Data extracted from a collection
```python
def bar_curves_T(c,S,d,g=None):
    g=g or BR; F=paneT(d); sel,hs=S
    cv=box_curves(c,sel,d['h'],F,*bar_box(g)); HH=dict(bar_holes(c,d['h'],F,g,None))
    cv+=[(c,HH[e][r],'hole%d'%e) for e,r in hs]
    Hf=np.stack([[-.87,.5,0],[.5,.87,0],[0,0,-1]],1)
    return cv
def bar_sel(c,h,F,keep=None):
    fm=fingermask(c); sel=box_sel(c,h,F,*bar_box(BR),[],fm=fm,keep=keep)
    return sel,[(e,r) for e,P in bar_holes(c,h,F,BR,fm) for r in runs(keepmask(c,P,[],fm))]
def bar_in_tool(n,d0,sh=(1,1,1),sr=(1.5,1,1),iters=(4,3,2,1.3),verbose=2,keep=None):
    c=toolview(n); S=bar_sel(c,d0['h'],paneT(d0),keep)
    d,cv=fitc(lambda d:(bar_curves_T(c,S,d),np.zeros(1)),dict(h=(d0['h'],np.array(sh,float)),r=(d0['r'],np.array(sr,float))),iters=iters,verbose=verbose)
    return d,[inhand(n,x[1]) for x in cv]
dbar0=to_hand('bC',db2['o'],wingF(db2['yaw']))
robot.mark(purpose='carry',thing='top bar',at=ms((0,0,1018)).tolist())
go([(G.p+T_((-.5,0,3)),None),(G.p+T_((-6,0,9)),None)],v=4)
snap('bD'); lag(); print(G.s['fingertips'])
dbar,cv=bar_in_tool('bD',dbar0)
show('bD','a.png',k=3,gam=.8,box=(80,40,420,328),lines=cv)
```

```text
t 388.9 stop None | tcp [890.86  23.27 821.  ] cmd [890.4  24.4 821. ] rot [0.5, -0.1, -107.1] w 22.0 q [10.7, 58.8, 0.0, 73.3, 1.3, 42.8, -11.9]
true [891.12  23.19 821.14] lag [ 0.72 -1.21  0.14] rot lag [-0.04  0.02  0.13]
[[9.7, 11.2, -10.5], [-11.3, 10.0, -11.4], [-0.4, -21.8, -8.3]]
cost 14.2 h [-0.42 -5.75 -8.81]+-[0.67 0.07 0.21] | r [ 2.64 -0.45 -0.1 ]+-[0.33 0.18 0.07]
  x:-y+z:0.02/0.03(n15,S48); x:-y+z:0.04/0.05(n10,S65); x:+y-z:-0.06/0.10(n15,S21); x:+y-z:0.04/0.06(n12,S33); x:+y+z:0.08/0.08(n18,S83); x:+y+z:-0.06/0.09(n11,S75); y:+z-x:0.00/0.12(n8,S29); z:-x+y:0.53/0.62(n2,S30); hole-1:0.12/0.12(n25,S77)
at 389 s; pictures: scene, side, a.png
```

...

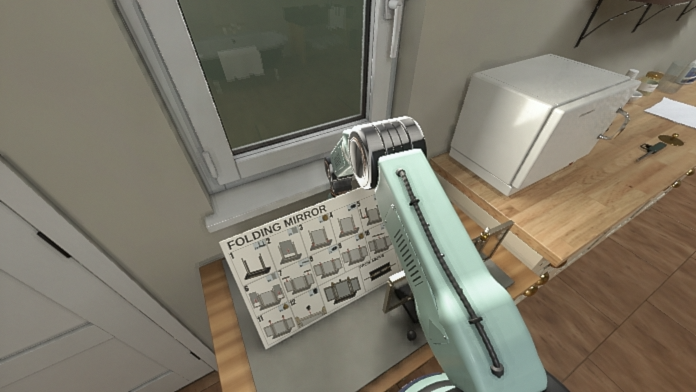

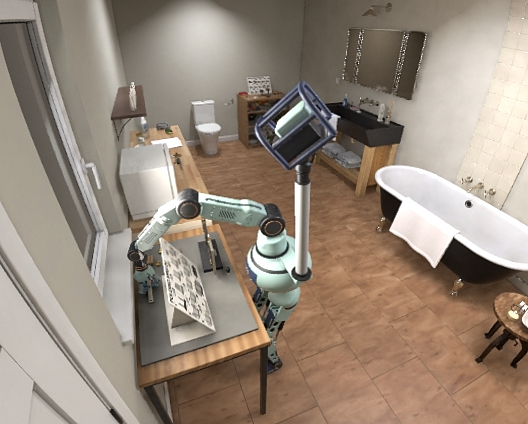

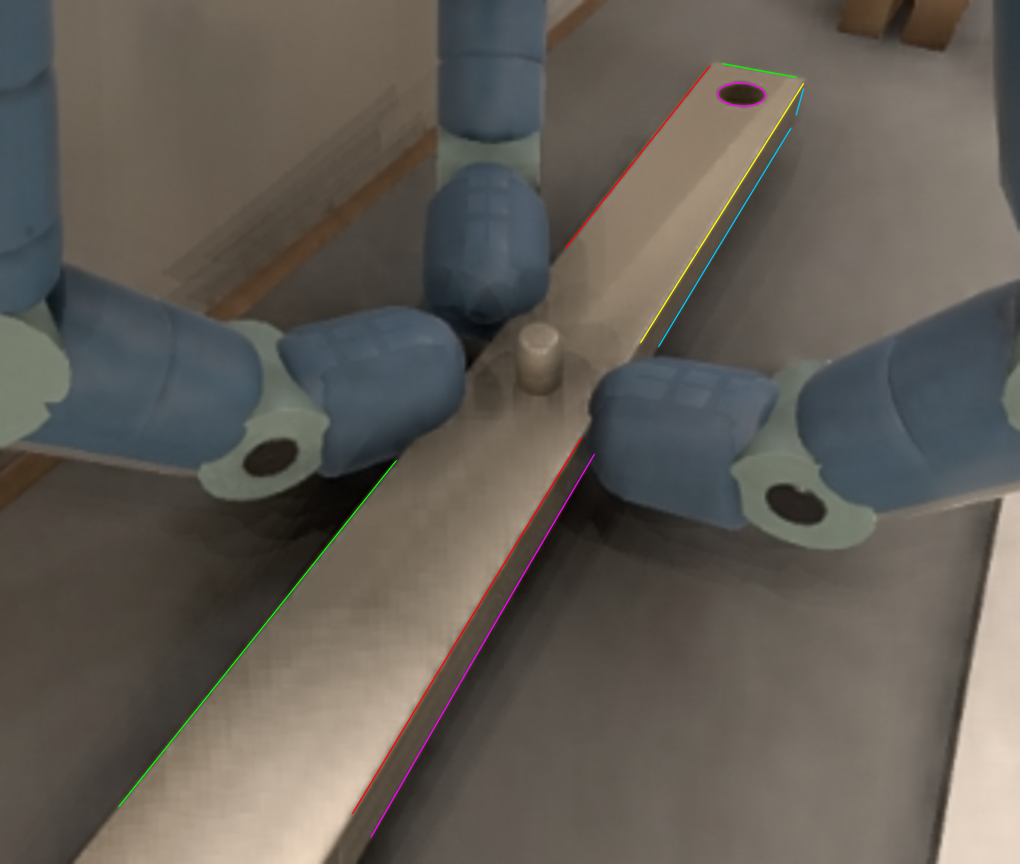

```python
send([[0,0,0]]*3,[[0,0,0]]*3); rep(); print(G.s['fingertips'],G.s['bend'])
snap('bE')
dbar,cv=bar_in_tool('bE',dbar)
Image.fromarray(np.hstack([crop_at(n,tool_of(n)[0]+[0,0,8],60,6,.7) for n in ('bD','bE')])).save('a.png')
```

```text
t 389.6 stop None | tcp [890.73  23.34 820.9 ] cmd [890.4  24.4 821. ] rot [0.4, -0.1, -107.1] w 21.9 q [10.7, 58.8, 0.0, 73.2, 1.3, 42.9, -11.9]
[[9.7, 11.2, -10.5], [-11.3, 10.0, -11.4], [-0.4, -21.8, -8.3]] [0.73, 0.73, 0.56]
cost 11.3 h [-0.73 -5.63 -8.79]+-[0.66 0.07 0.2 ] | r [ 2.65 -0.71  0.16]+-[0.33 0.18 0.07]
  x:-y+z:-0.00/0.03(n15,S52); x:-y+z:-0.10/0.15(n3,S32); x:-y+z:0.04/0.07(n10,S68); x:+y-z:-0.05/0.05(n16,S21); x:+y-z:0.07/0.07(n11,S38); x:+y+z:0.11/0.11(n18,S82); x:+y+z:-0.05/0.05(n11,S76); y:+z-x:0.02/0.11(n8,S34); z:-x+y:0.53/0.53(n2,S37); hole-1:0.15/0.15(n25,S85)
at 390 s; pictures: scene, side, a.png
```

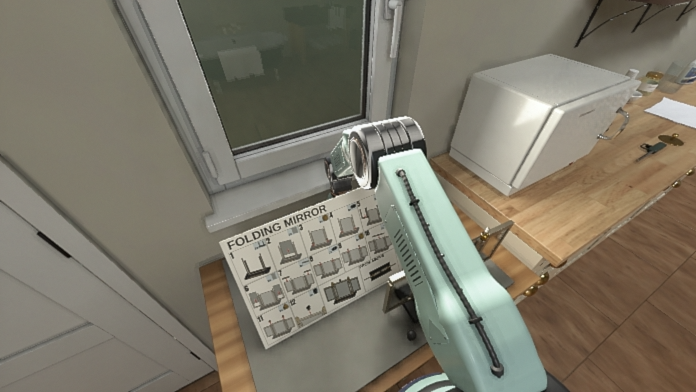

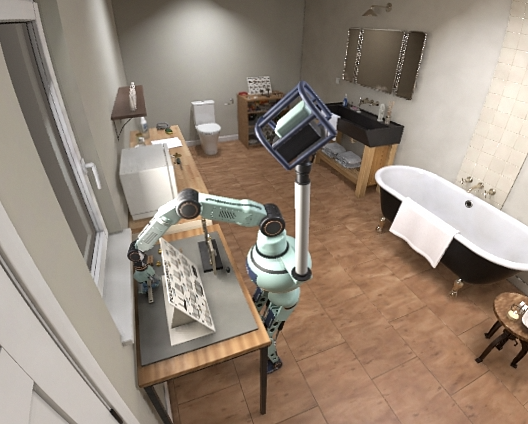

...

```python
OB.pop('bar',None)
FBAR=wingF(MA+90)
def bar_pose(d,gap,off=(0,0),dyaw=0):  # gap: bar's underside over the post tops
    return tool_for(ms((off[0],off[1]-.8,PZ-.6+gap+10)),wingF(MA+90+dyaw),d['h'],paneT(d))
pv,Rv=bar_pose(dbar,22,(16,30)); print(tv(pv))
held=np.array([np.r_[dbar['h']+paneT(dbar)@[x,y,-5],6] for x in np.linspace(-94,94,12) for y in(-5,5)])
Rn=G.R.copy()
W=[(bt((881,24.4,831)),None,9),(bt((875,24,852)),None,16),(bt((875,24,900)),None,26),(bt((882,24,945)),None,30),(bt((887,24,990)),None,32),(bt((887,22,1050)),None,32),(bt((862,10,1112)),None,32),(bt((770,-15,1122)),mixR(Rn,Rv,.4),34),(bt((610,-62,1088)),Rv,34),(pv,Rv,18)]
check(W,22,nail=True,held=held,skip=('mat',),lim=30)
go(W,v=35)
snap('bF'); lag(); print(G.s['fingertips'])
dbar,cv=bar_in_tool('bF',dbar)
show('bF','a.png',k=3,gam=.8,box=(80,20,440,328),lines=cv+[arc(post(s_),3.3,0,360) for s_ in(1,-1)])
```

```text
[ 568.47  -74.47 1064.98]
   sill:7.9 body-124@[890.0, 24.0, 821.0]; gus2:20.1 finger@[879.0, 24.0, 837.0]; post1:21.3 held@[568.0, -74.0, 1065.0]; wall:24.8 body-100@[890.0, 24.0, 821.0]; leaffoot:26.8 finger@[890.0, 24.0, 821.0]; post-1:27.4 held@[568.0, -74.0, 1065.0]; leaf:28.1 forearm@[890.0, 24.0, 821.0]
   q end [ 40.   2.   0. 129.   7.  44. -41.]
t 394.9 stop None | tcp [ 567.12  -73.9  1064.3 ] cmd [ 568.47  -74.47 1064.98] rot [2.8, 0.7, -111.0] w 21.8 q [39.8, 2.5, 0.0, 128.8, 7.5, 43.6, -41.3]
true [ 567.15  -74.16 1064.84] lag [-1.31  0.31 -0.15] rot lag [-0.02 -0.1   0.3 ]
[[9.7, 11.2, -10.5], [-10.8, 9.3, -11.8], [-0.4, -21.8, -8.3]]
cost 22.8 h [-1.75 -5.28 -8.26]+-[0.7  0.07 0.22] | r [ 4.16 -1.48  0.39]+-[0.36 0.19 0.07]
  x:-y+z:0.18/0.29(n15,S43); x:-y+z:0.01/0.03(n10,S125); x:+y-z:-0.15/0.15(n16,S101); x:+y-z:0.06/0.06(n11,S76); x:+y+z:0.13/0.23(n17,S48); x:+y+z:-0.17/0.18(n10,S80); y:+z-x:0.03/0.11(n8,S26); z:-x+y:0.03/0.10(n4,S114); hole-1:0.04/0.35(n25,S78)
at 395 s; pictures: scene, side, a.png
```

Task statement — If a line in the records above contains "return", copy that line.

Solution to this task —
    return cv
    return sel,[(e,r) for e,P in bar_holes(c,h,F,BR,fm) for r in runs(keepmask(c,P,[],fm))]
    return d,[inhand(n,x[1]) for x in cv]
    return tool_for(ms((off[0],off[1]-.8,PZ-.6+gap+10)),wingF(MA+90+dyaw),d['h'],paneT(d))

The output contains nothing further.